Comment aller au bout du monde simplement à pied ? Pourtant, ils l’ont fait, les Paul, les François Xavier, et d’autres. Ils s’en trouvaient bien puisque les médecins vous diront que la marche à pied est le meilleur remède contre ce que vous savez pour ceux qui restent trop assis.
Puis on a senti le besoin de prolonger le pied par une sorte de cheval en métal, le vélo (…cipède). Que de distances parcourues par notre héros, Mgr Joseph Strebler, qui payait de sa personne en pédalant sur les pistes poussiéreuses. Sans parler des autres… Ensuite est apparue l’automobile. Plus besoin de pédaler. Mais le pied reste indispensable (jusqu’à présdent du moins) pour actionner les pédales. Et gare aux erreurs quand on les mélange ! Cela peut être fatal.

Parmi les voitures automobiles, il y eut le miracle français, la 2CV. Oh, les autres Européens s’en sont bien moqués : the ugly duck, le vilain petit canard. On avait enfin une voiture de pauvre, passe-partout. Gare aux nids de poules sur le chemin, pourtant. Les jambonneaux – les bras de suspension - ne résistaient pas. Antoine Brencklé le sait, lui qui a dû abandonner sa 2CV en plein Sahara. Quelle idée de traverser le désert à dos d’âne, puisque la 2CV ne s’apparente pas au canard, mais à l’âne ! La monture du pauvre, la monture du roi-messie pauvre. Quelle dignité, tout orgueil abandonné… Malheureusement retrouvé ces derniers temps car c’est le 4x4 qui tend maintenant à devenir la voiture du missionnaire. Et pas n’importe laquelle... De préférence haut de gamme !
Ils ont du se retourner dans leur tombe, les missionnaires qui se faisaient un scrupule d’avoir la voiture la plus modeste possible. Mais on a sauté le pas (toujours les pieds) : Un moment de honte est vite passé, dit-on. Il faut marcher avec son temps. Comprendre, faire l’exégèse de la pauvreté missionnaire, ne pas rester attaché à la lettre, ne pas tomber dans le fondamentalisme.
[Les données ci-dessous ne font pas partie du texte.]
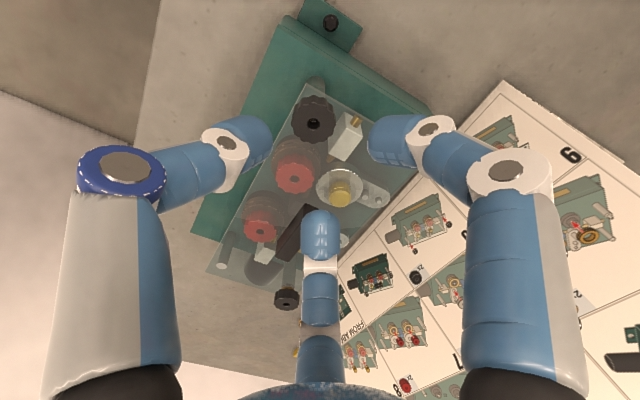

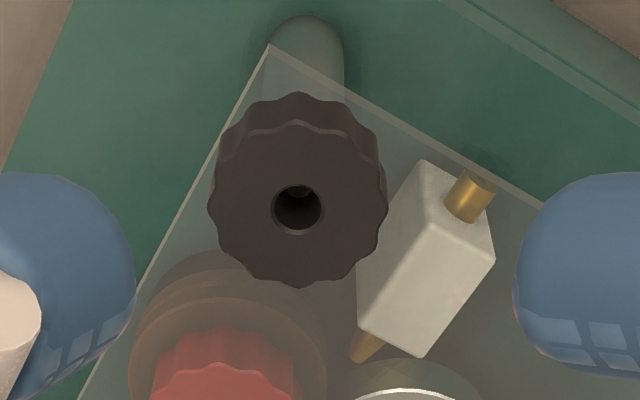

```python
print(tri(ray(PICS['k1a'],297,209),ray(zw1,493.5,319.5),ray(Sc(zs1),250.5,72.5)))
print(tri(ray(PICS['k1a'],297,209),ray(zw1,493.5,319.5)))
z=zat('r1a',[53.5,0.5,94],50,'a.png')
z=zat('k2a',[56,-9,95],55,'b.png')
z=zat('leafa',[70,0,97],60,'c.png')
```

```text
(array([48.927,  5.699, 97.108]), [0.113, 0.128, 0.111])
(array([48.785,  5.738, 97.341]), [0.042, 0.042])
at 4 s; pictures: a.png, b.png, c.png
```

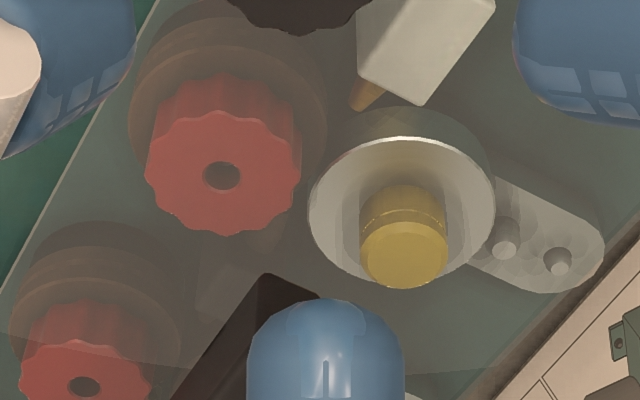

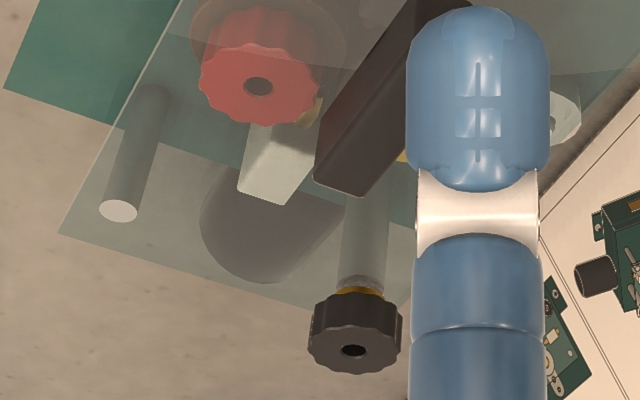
Pourquoi ne pas le dire, le crier : ne faisons-nous pas fausse route ? Ou alors voulez-vous dire qu’il n’y a plus de pauvres ? Plus personne pour être choqué en voyant le missionnaire dans une voiture de riche, de puissant ? Alors qu’en même temps on insiste lourdement sur ce Dieu qui s’est fait faible et pauvre pour aller à la rencontre des plus petits ! Quand Dieu vient chez les hommes, il vient comme un pauvre au milieu des pauvres, il naît dans une étable. Quand il fait son entrée triomphale à Jérusalem, il est monté sur un petit âne, pas sur le char doré de César tiré par quatre fiers coursiers blancs.

Arrêtez un instant et faites quelques pas à pied, tout simplement… A la rencontre de l’ancêtre, ce géant parti à pied à la conquête du monde, tout ébloui de pouvoir se tenir debout sur ses deux pieds, victoire suprême de l’homme, non de la machine.